Interval datasets are not uncommon in many disciplines including medical experiments, econometric studies, environmental studies etc. For modeling interval data traditionally separate models are used for modeling the center and the radius of the response variable. In this article, we consider a Bayesian regression framework for jointly modeling the center and the radius of the intervals corresponding to the response, and then use appropriate priors for variable selection. Unlike the traditional setting, both the centres and the radii of all the predictors are used for modeling the center and the radius of response. We consider spike and slab priors for the regression coefficients corresponding to the centers (radii) of the predictors while modeling the center (radius) of the response, and global–local shrinkage prior for the coefficients corresponding to the radii (centers) of the predictors. Through extensive simulation studies, we illustrate the effectiveness of our proposed variable selection approach for the analysis and prediction of interval datasets.
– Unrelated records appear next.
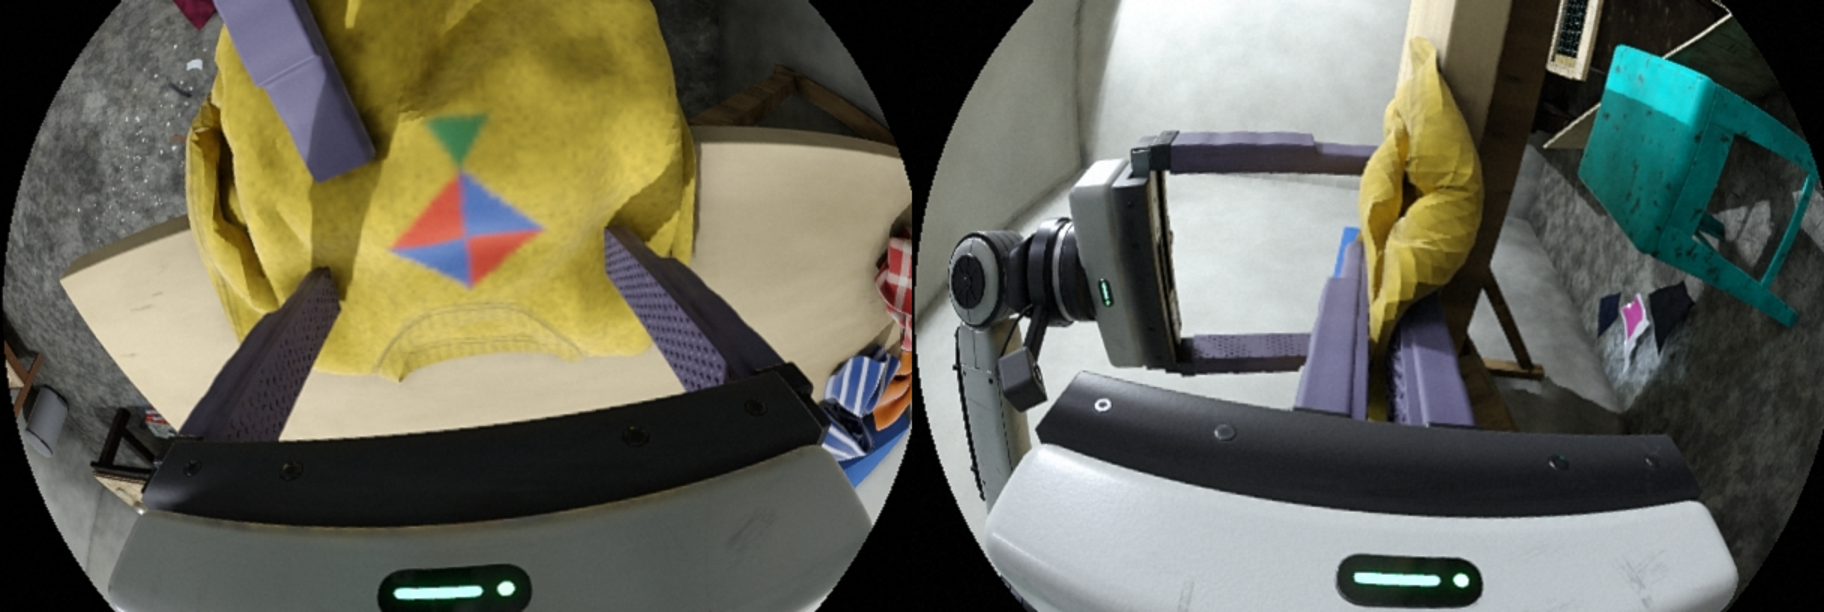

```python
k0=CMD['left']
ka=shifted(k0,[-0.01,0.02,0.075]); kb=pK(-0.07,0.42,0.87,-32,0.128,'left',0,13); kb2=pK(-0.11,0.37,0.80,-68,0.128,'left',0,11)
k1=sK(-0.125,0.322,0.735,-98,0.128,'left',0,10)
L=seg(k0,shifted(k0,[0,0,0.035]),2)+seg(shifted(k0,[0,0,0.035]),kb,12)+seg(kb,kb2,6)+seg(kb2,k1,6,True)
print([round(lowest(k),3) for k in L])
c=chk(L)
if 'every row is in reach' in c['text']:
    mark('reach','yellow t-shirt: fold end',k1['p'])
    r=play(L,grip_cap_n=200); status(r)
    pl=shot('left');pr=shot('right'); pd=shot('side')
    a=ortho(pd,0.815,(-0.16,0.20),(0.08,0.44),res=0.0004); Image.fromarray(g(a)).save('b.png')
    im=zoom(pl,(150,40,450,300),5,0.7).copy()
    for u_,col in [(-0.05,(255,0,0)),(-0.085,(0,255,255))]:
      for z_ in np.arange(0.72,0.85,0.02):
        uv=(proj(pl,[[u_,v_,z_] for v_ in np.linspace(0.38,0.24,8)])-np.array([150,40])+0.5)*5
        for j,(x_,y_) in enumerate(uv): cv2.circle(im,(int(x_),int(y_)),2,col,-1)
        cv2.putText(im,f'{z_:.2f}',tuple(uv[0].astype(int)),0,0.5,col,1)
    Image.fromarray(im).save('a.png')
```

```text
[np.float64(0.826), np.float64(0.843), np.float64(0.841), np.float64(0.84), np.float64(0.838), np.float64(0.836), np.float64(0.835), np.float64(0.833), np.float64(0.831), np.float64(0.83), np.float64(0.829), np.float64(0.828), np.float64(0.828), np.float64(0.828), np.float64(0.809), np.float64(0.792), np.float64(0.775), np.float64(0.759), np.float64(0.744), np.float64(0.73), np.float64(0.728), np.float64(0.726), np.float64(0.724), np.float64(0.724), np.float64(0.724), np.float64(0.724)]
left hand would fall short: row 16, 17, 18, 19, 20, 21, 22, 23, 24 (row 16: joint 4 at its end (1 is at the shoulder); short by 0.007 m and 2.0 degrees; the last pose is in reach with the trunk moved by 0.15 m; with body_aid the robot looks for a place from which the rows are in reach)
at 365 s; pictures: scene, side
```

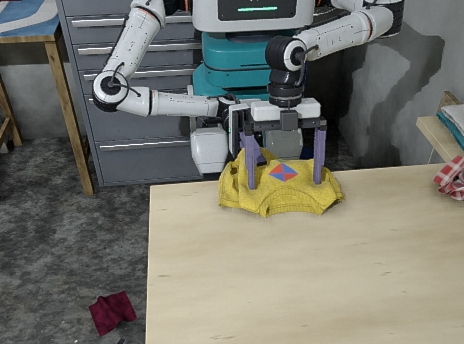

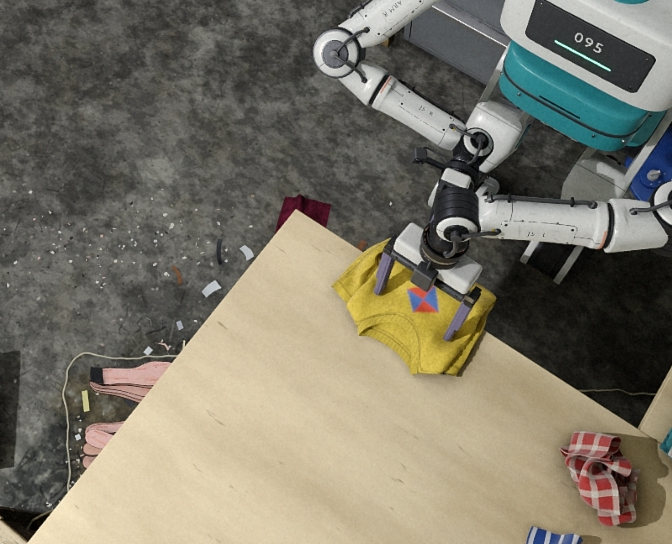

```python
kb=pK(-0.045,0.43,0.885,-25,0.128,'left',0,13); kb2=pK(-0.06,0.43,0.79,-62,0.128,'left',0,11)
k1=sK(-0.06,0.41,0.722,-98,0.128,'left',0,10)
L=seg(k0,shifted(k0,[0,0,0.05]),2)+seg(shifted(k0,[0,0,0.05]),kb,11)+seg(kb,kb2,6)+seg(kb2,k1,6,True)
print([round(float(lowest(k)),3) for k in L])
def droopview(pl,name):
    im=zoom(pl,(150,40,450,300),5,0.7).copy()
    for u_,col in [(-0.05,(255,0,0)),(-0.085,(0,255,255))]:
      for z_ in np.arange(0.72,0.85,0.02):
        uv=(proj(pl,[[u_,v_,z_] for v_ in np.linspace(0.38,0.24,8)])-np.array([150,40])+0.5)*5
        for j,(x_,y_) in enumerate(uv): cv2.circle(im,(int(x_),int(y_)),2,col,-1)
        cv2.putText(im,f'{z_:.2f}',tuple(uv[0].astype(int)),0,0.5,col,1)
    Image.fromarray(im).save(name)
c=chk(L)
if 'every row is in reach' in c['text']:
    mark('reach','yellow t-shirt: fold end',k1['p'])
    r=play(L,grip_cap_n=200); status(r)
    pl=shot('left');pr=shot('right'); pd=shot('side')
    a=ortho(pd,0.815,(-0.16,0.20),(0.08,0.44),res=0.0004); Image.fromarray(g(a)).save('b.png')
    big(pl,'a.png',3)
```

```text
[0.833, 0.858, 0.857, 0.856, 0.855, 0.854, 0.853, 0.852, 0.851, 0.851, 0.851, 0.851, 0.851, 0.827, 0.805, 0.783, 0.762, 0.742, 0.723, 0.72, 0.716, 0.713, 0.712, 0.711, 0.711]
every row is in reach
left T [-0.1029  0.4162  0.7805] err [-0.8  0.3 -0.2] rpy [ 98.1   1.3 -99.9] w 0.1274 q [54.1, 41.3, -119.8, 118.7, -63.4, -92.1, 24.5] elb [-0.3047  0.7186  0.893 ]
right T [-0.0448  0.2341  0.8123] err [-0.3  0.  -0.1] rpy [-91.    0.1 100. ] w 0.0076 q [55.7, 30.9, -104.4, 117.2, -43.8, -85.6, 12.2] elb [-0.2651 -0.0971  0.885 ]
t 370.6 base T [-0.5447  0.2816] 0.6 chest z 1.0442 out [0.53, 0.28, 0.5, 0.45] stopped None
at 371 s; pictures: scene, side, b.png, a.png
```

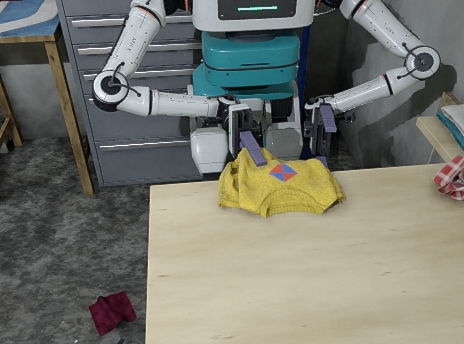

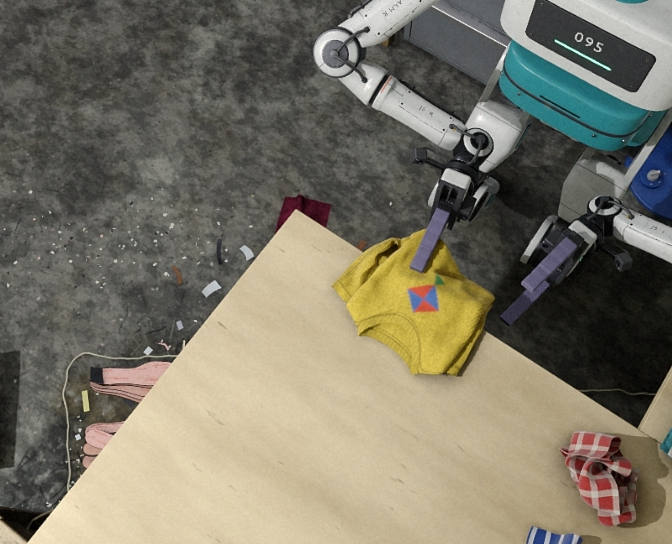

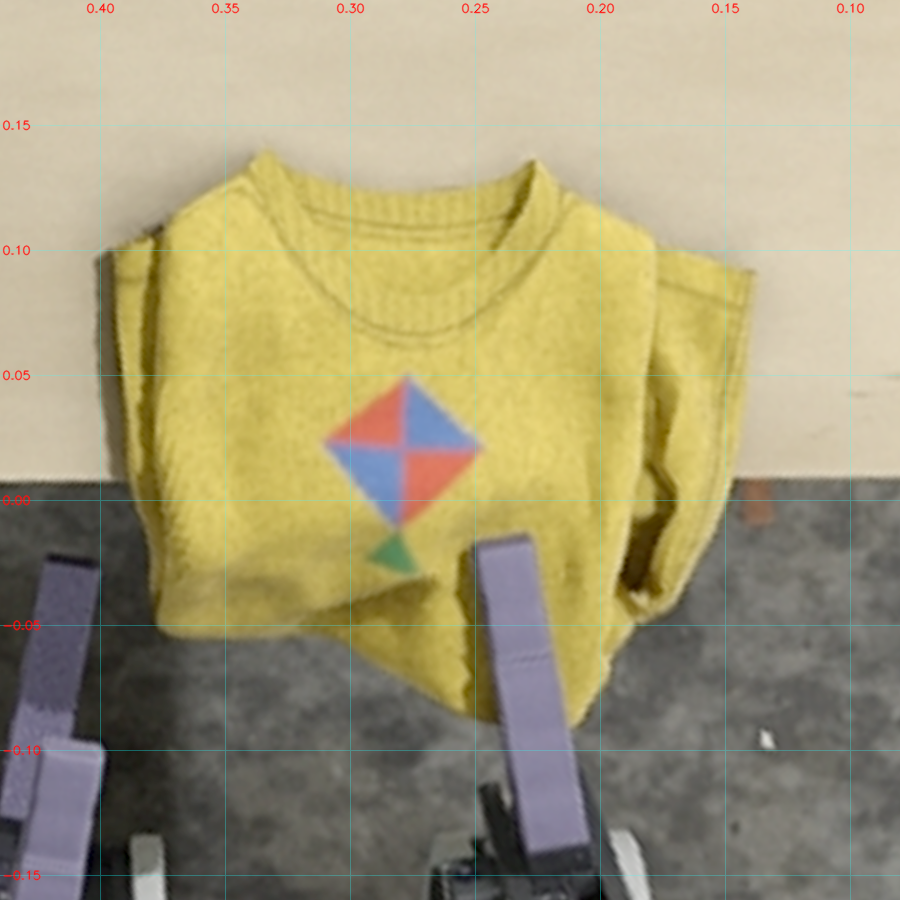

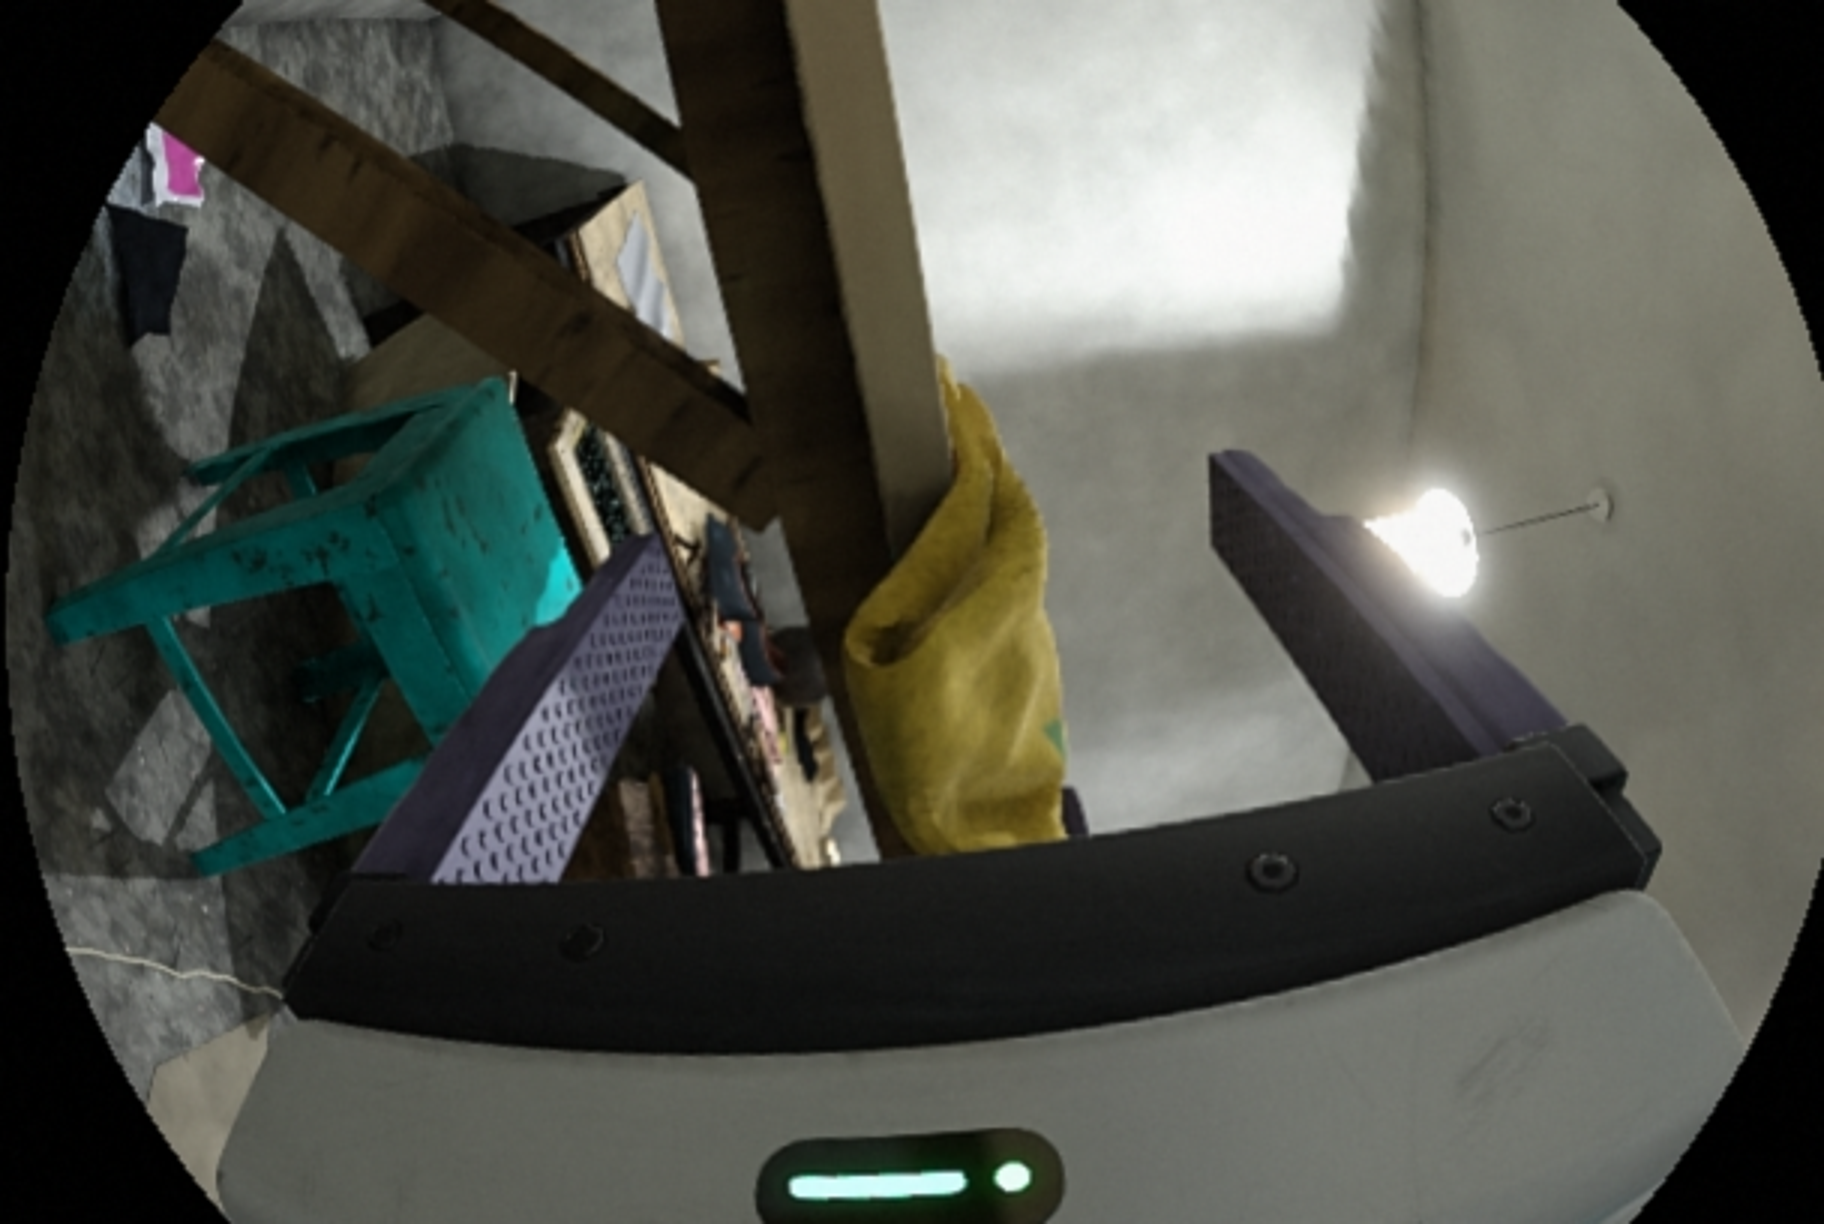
Finally, we analyze a real dataset from a clinical trial related to the Acute Lymphocytic Leukemia (ALL), and then select the important set of predictors for modeling the lymphocyte count which is an important biomarker for ALL. Our numerical studies show that the proposed approach is efficient, and it provides a powerful statistical inference for handling interval datasets.

Suggested Citation

  • Shubhajit Sen & Damitri Kundu & Kiranmoy Das, 2024. "A flexible Bayesian variable selection approach for modeling interval data," Statistical Methods & Applications, Springer;Società Italiana di Statistica, vol. 33(1), pages 267-286, March.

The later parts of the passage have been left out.